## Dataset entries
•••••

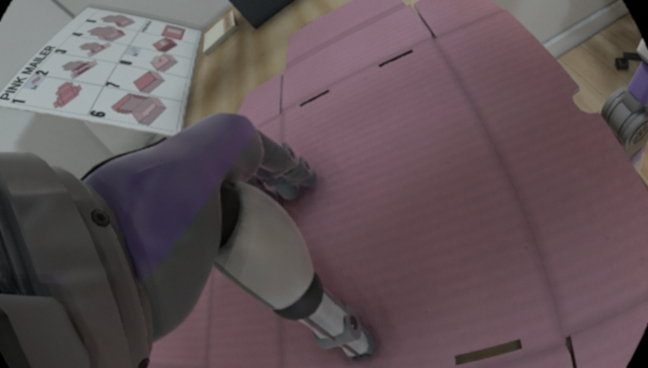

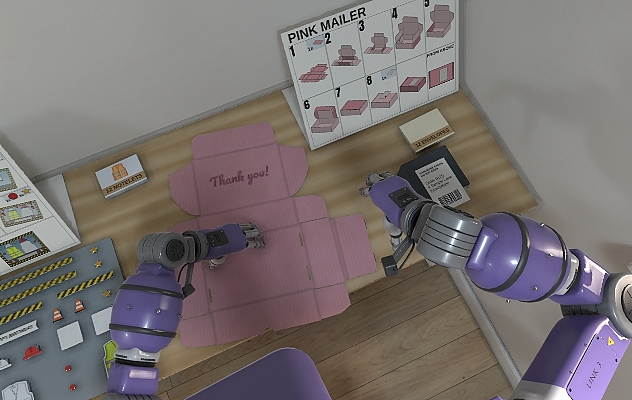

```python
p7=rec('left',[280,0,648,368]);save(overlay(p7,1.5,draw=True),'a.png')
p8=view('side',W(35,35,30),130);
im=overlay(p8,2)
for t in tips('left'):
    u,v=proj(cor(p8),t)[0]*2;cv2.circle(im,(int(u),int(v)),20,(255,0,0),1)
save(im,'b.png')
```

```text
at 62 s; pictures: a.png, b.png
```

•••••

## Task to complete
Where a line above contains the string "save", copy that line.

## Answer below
p7=rec('left',[280,0,648,368]);save(overlay(p7,1.5,draw=True),'a.png')
save(im,'b.png')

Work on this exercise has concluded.